EU-Volksbefragung: Österreichs EU-Kommissar Franz Fischler lehnt eine solche im NEWS-Interview als "ziemlichen Unsinn" ab.

Der Kommissar schließt mittlerweile nicht mehr aus, dass die Staatschefs der EU-14 beim Europäischen Gipfel im Juni in Feira (Portugal) erste Schritte eines Ausstiegs-Szenarios aus den Sanktionen gegen Österreich anpeilen=
- Vorausmeldung zu NEWS 18/00 vom 4.5.00=

Wien (OTS).- Österreichs EU-Kommissar Franz Fischler bezeichnet in der heute Mittwoch, 3. Mai, erscheinenden NEWS-Ausgabe eine allfällige EU-Volksbefragung als falsch, man müsse ganz andere Schritte setzen, wolle man die Aufhebung der EU-Sanktionen erreichen.
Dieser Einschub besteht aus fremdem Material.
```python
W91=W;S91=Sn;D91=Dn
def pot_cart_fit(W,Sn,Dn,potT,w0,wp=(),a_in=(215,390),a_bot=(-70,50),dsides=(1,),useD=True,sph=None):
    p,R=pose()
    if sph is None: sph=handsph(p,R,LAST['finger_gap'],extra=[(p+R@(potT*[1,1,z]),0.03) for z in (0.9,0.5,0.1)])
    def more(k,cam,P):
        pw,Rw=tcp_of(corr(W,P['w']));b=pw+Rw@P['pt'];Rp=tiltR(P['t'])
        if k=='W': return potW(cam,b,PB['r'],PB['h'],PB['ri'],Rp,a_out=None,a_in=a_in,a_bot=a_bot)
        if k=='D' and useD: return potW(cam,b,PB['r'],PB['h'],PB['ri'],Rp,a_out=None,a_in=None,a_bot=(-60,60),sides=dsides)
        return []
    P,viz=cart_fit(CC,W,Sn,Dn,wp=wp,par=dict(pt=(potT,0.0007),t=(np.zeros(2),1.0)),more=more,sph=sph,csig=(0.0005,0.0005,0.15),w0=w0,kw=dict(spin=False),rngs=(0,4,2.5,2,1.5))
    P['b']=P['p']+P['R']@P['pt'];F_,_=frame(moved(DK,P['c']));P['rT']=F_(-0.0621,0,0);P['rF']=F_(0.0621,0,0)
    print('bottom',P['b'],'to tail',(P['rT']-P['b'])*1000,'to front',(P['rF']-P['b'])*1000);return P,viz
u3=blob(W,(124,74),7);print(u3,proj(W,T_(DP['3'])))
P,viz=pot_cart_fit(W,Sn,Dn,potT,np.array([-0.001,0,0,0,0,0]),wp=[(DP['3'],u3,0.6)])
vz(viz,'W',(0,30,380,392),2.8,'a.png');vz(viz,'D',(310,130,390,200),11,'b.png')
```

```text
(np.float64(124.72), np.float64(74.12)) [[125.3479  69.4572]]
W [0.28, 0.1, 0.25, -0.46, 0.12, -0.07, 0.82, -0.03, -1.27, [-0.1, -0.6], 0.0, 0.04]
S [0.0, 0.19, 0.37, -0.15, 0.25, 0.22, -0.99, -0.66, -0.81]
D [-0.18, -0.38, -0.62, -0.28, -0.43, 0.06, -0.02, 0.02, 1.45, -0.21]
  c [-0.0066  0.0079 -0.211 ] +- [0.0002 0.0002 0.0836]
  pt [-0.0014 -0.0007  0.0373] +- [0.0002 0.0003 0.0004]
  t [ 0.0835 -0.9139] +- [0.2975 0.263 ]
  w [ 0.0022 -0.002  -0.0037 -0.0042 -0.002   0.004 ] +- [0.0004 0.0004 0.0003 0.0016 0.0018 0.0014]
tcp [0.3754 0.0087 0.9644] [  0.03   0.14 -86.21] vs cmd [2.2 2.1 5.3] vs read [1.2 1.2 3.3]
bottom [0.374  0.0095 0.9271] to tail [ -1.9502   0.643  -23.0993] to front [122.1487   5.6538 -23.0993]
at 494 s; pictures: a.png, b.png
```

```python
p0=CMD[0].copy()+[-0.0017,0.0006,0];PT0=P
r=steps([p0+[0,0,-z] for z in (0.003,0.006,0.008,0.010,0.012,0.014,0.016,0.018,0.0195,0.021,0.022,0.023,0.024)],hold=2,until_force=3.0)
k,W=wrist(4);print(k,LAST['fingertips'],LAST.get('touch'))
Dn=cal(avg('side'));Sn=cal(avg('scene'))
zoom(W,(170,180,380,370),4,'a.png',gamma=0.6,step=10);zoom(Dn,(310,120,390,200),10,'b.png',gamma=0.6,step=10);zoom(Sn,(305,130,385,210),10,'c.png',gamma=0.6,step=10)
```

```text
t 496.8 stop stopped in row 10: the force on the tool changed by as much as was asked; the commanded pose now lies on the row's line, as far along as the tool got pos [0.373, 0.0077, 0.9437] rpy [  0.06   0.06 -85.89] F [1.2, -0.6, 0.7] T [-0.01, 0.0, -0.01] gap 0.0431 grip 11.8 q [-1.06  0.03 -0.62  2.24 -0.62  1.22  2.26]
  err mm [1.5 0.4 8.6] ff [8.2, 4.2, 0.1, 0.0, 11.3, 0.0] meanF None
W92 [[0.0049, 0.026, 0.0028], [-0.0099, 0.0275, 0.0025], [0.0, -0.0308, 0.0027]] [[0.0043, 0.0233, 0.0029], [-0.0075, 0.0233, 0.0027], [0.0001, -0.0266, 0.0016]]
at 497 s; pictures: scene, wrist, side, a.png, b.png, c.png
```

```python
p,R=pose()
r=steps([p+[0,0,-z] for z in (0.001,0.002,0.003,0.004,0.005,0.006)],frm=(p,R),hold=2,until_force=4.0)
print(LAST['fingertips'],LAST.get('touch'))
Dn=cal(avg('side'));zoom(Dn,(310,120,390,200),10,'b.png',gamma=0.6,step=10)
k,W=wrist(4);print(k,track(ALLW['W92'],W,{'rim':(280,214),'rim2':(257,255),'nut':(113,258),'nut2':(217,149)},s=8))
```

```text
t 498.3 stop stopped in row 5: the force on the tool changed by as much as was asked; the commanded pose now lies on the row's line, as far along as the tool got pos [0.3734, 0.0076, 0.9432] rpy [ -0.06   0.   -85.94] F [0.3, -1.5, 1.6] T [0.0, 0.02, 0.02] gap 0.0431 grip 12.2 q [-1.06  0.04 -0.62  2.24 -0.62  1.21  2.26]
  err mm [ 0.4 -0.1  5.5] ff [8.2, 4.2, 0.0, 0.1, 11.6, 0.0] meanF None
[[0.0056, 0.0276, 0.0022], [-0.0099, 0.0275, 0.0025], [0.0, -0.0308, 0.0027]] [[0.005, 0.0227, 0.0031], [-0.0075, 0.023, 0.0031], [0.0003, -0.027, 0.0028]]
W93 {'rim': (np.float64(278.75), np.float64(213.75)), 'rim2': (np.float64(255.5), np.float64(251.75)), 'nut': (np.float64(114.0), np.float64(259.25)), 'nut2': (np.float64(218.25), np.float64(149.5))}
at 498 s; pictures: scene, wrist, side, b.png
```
Fischler: "In Österreich wird ja nicht zum ersten Mal eine Volksbefragung vorgeschlagen, deren Inhalt ein ziemlicher Unsinn ist." Darüber hinaus sei so eine Volksbefragung auch "höchst unfair" gegenüber der Bevölkerung, weil fälschlich vorgegaukelt würde, man müsse nur zu den EU-Sanktionen Nein sagen und dann wäre die Regierung schon in der Lage, diese abzustellen. Fischler: "Was leider nicht der Fall sein wird!" Als vollkommen grotesk bezeichnet Fischler zudem Regierungs-Überlegungen, nach einem EU-Volksbegehren womöglich eine Klage Österreichs gegen die EU beim Europäischen Gerichtshof einzubringen: "Es gibt nichts, was man einklagen könnte!" Auch Fischler drängt auf ein Ende der EU-Sanktionen. Er schließt deshalb nicht aus, dass es schon beim Europagipfel im Juni in Feira (Portugal) zu möglichen ersten Schritten der 14 Staatschefs kommen könnte. Indem die EU-Kommission vielleicht mit einer sofortigen "Überprüfung” Österreichs beauftragt werden könnte. In diesem Zusammenhang bestätigten diplomatische Kreise gegenüber NEWS,. dass Spaniens konservativer Ministerpräsident Jose-Maria Aznar dabei die "Eisbrecher-Rolle" spielen könnte, dass er und Österreichs Bundeskanzler Wolfgang Schüssel bereits im April beim EU-Afrika-Gipfel in Kairo dementsprechende erste Gesprächskontakte aufgenommen hätten.